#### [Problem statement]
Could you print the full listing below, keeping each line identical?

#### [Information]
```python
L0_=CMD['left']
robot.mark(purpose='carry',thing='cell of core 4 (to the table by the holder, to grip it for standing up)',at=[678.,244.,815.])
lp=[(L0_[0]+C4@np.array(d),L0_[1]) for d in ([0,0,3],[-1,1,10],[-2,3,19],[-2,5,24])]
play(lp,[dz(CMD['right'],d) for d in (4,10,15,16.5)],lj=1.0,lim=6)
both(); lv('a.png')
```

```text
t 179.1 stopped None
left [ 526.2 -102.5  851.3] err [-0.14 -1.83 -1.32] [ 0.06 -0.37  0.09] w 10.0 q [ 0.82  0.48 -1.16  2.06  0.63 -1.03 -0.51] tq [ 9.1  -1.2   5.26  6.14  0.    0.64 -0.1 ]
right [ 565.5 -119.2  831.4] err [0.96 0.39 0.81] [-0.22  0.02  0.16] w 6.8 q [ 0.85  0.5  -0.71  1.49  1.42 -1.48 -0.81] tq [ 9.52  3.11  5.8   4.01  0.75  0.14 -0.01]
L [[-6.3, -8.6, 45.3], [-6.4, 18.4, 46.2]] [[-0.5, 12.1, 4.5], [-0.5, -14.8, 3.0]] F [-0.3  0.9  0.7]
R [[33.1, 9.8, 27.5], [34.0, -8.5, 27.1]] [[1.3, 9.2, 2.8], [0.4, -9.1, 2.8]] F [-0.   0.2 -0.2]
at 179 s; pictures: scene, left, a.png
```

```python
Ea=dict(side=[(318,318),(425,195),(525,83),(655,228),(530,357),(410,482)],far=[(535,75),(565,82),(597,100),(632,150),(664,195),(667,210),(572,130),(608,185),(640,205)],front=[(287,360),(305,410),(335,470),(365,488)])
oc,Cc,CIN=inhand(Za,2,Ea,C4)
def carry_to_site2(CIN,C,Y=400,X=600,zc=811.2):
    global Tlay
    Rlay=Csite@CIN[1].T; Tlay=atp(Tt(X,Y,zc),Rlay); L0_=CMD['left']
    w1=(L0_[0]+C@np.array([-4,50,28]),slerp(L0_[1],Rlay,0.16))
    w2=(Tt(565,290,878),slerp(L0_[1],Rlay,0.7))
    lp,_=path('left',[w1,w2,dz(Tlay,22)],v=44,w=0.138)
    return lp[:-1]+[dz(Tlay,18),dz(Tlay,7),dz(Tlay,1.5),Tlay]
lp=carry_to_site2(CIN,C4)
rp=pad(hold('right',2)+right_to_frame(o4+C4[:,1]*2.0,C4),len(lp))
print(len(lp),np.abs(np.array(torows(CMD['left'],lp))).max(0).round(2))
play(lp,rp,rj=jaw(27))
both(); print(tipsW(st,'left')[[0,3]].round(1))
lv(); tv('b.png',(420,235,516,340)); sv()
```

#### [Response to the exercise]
```python
L0_=CMD['left']
robot.mark(purpose='carry',thing='cell of core 4 (to the table by the holder, to grip it for standing up)',at=[678.,244.,815.])
lp=[(L0_[0]+C4@np.array(d),L0_[1]) for d in ([0,0,3],[-1,1,10],[-2,3,19],[-2,5,24])]
play(lp,[dz(CMD['right'],d) for d in (4,10,15,16.5)],lj=1.0,lim=6)
both(); lv('a.png')
```

```text
t 179.1 stopped None
left [ 526.2 -102.5  851.3] err [-0.14 -1.83 -1.32] [ 0.06 -0.37  0.09] w 10.0 q [ 0.82  0.48 -1.16  2.06  0.63 -1.03 -0.51] tq [ 9.1  -1.2   5.26  6.14  0.    0.64 -0.1 ]
right [ 565.5 -119.2  831.4] err [0.96 0.39 0.81] [-0.22  0.02  0.16] w 6.8 q [ 0.85  0.5  -0.71  1.49  1.42 -1.48 -0.81] tq [ 9.52  3.11  5.8   4.01  0.75  0.14 -0.01]
L [[-6.3, -8.6, 45.3], [-6.4, 18.4, 46.2]] [[-0.5, 12.1, 4.5], [-0.5, -14.8, 3.0]] F [-0.3  0.9  0.7]
R [[33.1, 9.8, 27.5], [34.0, -8.5, 27.1]] [[1.3, 9.2, 2.8], [0.4, -9.1, 2.8]] F [-0.   0.2 -0.2]
at 179 s; pictures: scene, left, a.png
```

```python
Ea=dict(side=[(318,318),(425,195),(525,83),(655,228),(530,357),(410,482)],far=[(535,75),(565,82),(597,100),(632,150),(664,195),(667,210),(572,130),(608,185),(640,205)],front=[(287,360),(305,410),(335,470),(365,488)])
oc,Cc,CIN=inhand(Za,2,Ea,C4)
def carry_to_site2(CIN,C,Y=400,X=600,zc=811.2):
    global Tlay
    Rlay=Csite@CIN[1].T; Tlay=atp(Tt(X,Y,zc),Rlay); L0_=CMD['left']
    w1=(L0_[0]+C@np.array([-4,50,28]),slerp(L0_[1],Rlay,0.16))
    w2=(Tt(565,290,878),slerp(L0_[1],Rlay,0.7))
    lp,_=path('left',[w1,w2,dz(Tlay,22)],v=44,w=0.138)
    return lp[:-1]+[dz(Tlay,18),dz(Tlay,7),dz(Tlay,1.5),Tlay]
lp=carry_to_site2(CIN,C4)
rp=pad(hold('right',2)+right_to_frame(o4+C4[:,1]*2.0,C4),len(lp))
print(len(lp),np.abs(np.array(torows(CMD['left'],lp))).max(0).round(2))
play(lp,rp,rj=jaw(27))
both(); print(tipsW(st,'left')[[0,3]].round(1))
lv(); tv('b.png',(420,235,516,340)); sv()
```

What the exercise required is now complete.